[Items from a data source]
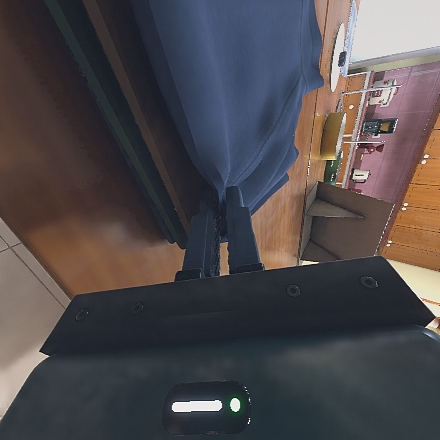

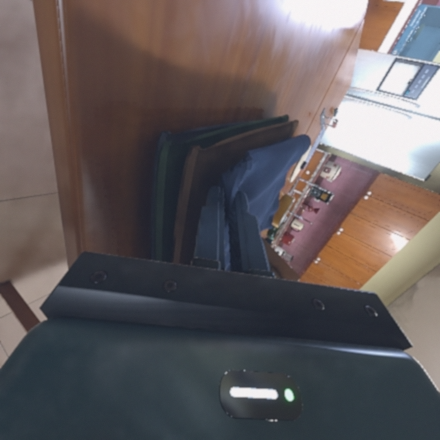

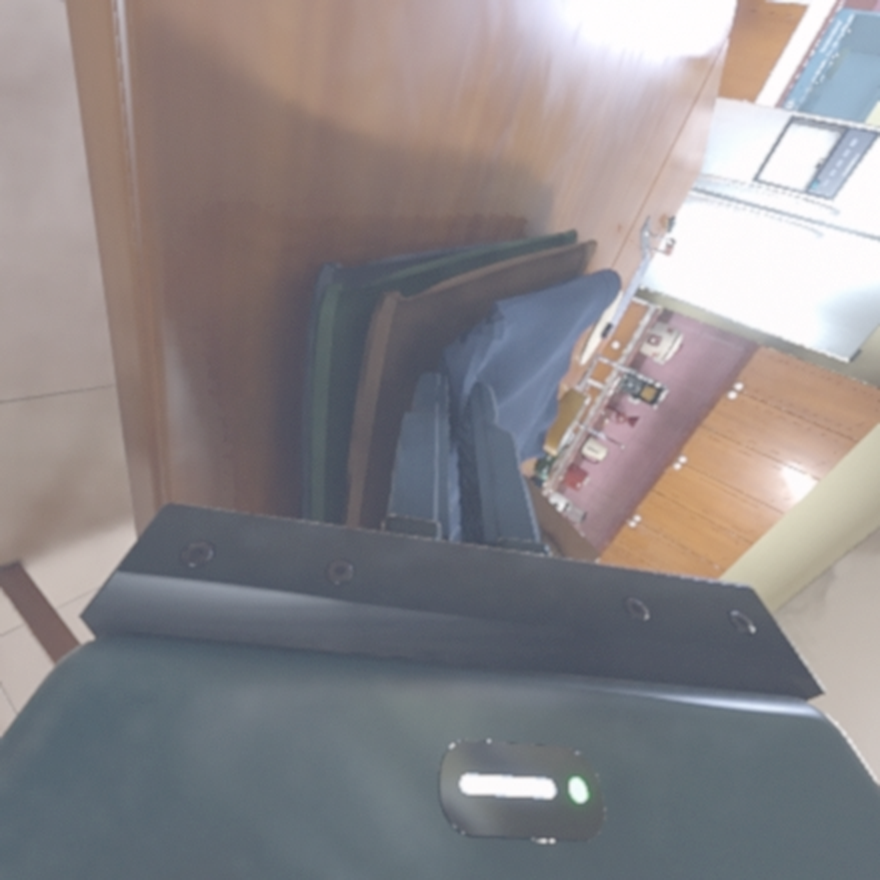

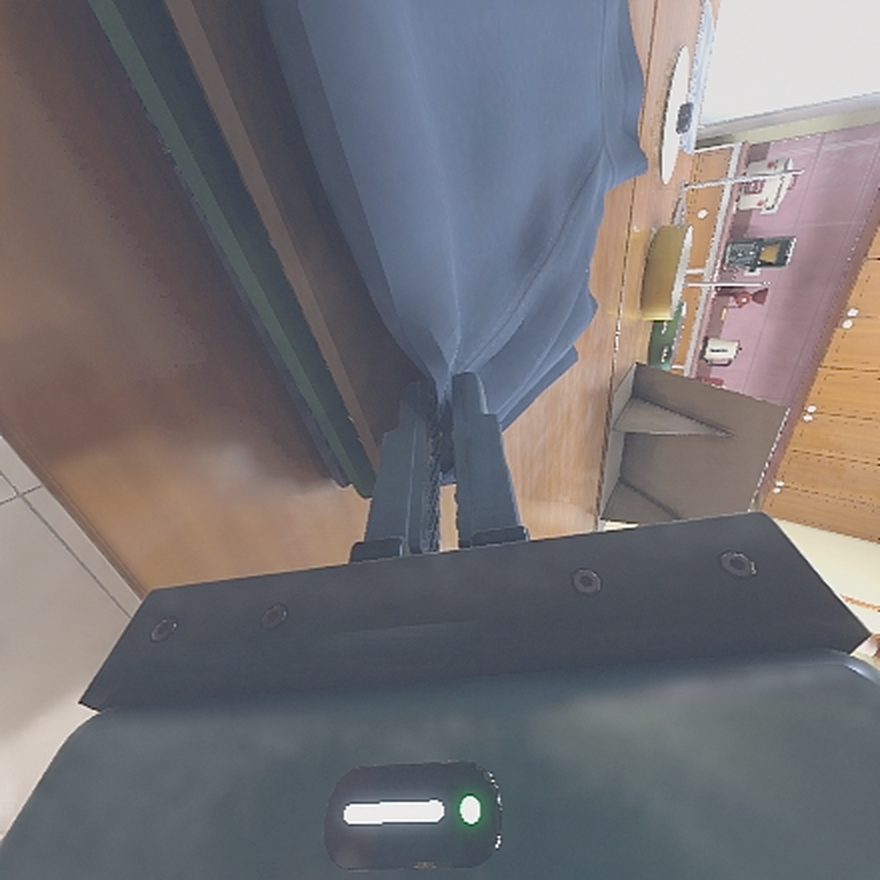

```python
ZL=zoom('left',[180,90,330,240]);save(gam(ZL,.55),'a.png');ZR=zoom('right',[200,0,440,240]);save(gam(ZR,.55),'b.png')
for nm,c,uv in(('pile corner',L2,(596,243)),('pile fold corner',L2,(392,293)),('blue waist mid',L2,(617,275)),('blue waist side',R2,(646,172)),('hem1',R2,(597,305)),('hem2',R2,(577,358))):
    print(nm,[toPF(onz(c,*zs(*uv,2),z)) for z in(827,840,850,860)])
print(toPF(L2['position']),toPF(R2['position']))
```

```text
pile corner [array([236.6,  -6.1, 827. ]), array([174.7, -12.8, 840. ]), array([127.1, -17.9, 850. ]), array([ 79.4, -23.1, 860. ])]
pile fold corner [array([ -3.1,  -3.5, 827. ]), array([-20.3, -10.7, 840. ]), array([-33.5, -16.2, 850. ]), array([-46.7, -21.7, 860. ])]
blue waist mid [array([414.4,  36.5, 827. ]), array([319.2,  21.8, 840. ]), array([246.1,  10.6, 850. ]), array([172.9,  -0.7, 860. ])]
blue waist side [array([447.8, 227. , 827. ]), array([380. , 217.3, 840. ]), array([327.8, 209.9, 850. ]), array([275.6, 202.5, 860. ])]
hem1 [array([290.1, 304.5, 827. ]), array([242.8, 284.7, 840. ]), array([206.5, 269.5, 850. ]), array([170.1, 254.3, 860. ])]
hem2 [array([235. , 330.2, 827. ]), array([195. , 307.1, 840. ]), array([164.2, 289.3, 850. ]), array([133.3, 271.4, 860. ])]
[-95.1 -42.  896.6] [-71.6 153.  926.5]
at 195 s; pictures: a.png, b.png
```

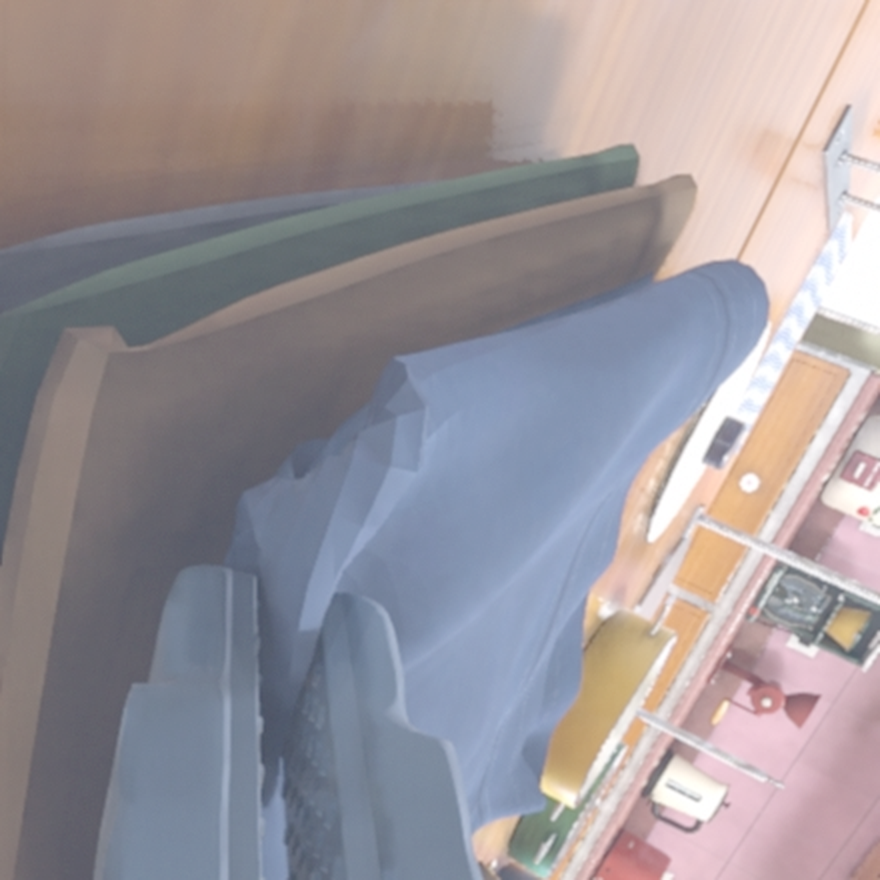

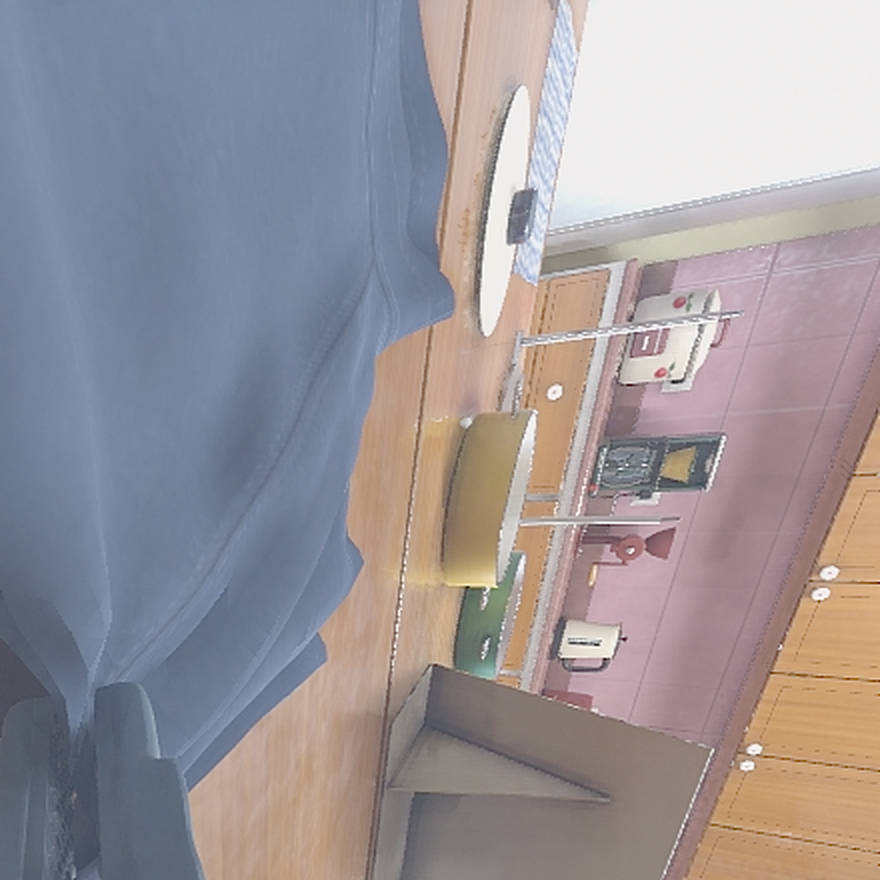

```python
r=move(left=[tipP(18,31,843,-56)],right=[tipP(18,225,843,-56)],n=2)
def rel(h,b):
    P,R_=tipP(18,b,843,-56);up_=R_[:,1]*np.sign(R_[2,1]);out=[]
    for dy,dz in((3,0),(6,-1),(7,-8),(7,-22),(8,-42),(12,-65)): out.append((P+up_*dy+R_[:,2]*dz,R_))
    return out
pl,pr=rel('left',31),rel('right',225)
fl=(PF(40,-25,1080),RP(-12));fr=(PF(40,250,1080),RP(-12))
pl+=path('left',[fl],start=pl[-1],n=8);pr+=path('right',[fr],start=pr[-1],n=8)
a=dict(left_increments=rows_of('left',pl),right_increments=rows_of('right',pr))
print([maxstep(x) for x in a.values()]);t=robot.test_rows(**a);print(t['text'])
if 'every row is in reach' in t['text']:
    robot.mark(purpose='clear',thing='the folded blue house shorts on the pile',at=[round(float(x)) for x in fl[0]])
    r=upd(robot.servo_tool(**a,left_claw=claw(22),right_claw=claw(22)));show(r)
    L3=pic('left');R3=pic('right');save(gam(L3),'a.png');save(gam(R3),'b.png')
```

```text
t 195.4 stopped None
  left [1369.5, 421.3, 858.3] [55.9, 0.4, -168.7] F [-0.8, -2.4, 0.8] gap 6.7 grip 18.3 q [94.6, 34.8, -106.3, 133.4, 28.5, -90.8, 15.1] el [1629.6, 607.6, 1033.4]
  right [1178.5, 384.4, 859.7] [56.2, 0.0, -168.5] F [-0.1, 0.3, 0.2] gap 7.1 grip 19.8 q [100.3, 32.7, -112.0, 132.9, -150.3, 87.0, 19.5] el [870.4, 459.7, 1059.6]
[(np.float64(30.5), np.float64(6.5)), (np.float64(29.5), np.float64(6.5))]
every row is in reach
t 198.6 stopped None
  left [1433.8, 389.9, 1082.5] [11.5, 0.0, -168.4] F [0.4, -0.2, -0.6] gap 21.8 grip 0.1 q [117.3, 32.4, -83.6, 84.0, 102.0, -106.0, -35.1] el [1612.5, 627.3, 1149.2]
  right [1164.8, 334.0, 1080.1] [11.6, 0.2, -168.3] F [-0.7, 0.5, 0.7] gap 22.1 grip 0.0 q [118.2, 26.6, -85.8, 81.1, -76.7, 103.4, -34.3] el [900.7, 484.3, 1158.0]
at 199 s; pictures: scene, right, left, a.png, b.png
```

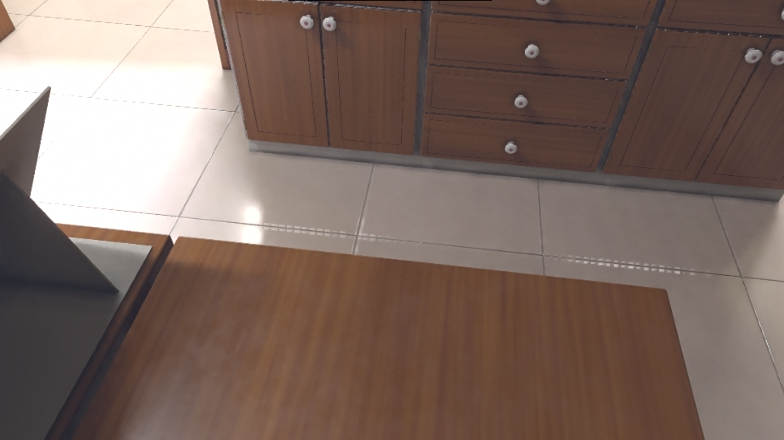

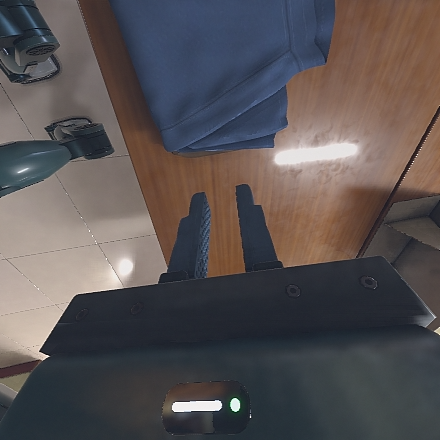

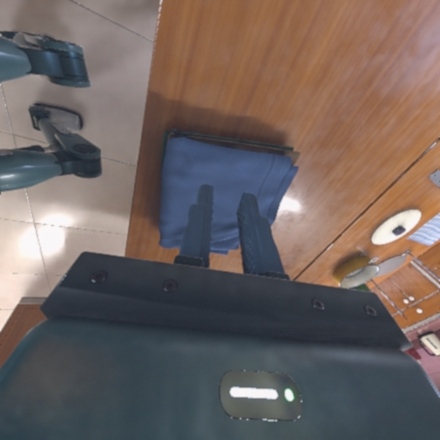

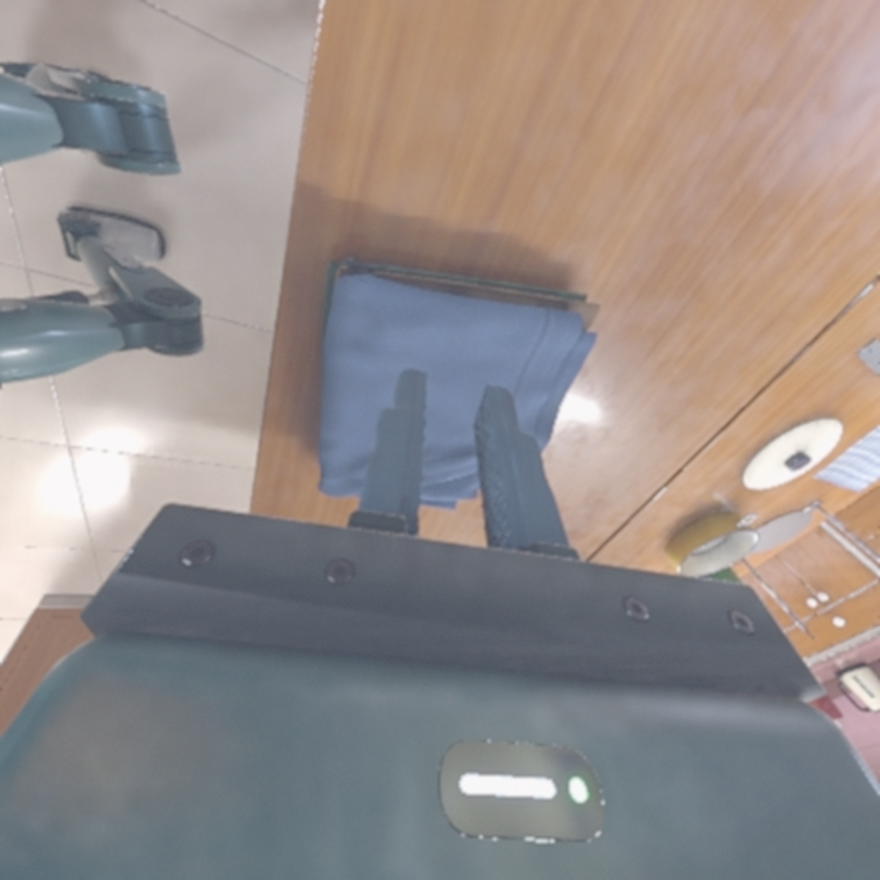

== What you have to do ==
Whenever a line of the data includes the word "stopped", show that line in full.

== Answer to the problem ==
t 195.4 stopped None
t 198.6 stopped None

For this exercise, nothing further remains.